Most people who have been revived from an opioid overdose that are transported to the hospital are evaluated and discharged from the Emergency department within a couple of hours.  We studied this in the Hartford Opioid Project, the predecessor to SWORD, and found 86% of those patients transported by ambulance to the ED were discharged from the ED (2).  This included those who leave against medical advice.  It is important to understand that not all patients who seek rehabilitation once they are in the ED are able to be immediately be placed in a rehabilitation facility.  Many are sent home with a list of rehabilitation facilities and phone numbers to call in hopes that a bed may open up for them if they still desire to enter rehab.

Fortunately repeat overdoses are not common. We studied this for the first seven months of the SWORD project, and found only 11% of all patients in our data base suffered 2 or more overdoses in the seven month period (3).  Our conclusion was the assumption that opioid users overdose repeatedly appears false.  Clarifying this stigmatizing inaccuracy is important in understanding opioid overdose and directing resources towards addressing it.

Most opioid overdoses are accidents not willful events.  Overdoses occur for two primary reasons.  One, the person who overdoses has a lowered tolerance due to recent abstinence caused by time in rehabilitation, prison or by abstinence of their own choice.  With lowered tolerance, many people cannot handle the amount they were previously used to using, and thus overdose.  The second reason for overdose is the potency of the drug used.  This is where fentanyl comes into play.  Because fentanyl is 50 to 100 times stronger than heroin, far less active ingredient is used when mixed with cut or fillers.  If batches are not properly mixed, which happens with fentanyl due to its tendency to clump, a $4 bag can easily contain a lethal dose even for an experienced user. 

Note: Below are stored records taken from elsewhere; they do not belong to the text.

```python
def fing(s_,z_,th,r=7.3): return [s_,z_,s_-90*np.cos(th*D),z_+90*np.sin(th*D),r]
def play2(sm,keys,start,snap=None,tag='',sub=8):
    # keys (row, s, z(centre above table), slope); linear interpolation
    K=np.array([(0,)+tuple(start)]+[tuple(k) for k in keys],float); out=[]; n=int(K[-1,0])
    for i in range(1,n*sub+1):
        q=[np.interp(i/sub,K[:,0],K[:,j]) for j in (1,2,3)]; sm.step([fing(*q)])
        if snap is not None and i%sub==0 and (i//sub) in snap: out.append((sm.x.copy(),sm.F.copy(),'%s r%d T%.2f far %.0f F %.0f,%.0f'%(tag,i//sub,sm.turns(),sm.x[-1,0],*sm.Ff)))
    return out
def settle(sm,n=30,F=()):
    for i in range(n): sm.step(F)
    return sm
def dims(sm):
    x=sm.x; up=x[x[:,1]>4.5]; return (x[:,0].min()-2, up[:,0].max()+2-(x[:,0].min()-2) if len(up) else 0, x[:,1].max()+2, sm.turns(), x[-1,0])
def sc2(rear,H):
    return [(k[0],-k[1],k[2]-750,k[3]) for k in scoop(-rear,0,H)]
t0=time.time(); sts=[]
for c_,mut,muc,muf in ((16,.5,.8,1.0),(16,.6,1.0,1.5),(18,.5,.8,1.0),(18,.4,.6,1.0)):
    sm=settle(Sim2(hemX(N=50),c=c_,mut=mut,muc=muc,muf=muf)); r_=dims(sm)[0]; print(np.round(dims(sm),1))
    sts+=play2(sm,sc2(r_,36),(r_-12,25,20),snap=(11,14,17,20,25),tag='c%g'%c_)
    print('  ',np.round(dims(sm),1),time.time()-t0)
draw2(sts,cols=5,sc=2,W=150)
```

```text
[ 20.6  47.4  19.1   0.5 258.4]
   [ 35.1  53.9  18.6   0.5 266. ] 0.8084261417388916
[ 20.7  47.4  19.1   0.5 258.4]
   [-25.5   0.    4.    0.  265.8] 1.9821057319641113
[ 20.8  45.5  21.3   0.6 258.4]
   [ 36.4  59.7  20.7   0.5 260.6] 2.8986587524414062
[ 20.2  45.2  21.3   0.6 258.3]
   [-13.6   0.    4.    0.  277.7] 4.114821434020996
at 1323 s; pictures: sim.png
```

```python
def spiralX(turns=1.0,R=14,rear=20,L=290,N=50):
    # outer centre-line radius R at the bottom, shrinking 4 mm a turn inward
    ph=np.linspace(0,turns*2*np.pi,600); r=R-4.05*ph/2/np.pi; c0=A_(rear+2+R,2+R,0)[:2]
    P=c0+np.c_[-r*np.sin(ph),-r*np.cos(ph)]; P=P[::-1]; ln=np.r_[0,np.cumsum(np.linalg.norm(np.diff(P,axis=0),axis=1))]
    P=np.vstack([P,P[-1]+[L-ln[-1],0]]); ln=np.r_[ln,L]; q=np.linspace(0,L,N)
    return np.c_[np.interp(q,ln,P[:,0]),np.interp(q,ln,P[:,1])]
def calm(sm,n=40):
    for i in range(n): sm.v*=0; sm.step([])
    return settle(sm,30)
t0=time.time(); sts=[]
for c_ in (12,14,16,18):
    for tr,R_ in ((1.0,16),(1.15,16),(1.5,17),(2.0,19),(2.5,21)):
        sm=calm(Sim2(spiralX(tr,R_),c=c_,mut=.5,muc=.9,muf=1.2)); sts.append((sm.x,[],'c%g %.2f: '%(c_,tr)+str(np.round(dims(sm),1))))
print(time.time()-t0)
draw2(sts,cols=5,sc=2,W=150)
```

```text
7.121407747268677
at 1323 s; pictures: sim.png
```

Harm reduction workers, which include many of us in EMS, warn people not use to alone.   We also urge people who use opioids to carry naloxone and to immediately call 911 if someone they are using with begins to show signs of overdose.  I worry that if this bill passes, knowing that their partners will be taken into custody, people may fail to immediately call 911 when someone is overdosing.  They may hope that their naloxone alone will reverse the  overdose, or if they lack naloxone, they may first try home methods of drug reversal such as throwing ice in the person’s pants or putting them in the shower or bathtub.  If their efforts fail and they then decide to call 911 as a last resort, precious time will have been lost before EMS is able to arrive to try to resuscitate them.  We may be too late.  I believe, however well-intentioned this bill is, more people may die if this bill passes than be helped by it.  I urge you to vote against it.

  1. Connecticut Statewide Reporting Directive data. June 1, 2019-February 28, 2021. Nonfatal transports.
  2. Canning, P. McKay, C, et al.  “Coordinated Surveillance of Opioid Overdoses in Hartford, Connecticut: A Pilot Project.” Connecticut Medicine, Vol 83, No. 6, 293-299.
  3. Canning, P, Doyon, S, Hart, K. Kamin, R., Kosciusko, M, Frequency of Multiple Opioid Overdoses per Individual in Connecticut During Seven Month Period, Abstract - New England Regional Meeting of the Society for Academic Emergency Medicine (SAEM) 2020

You can read the testimony of others here:

Proposed H.B. No. 5583 Session Year 2021  Public Hearing Testimony

I was asked to write the testimony on short notice.  I thought about writing about how on many scenes police already force people to go to the hospital with the hospital or jail choice.  Those people often leave AMA the moment we take them out of the ambulance at the hospital.  Other testified that the science shows people don't do well in forced rehab.  And as I mentioned there aren't enough beds as it is for people who want help.

Support Harm Reduction.  Battle Stigma.  Increase funding for services.  Treat Addiction as a disease.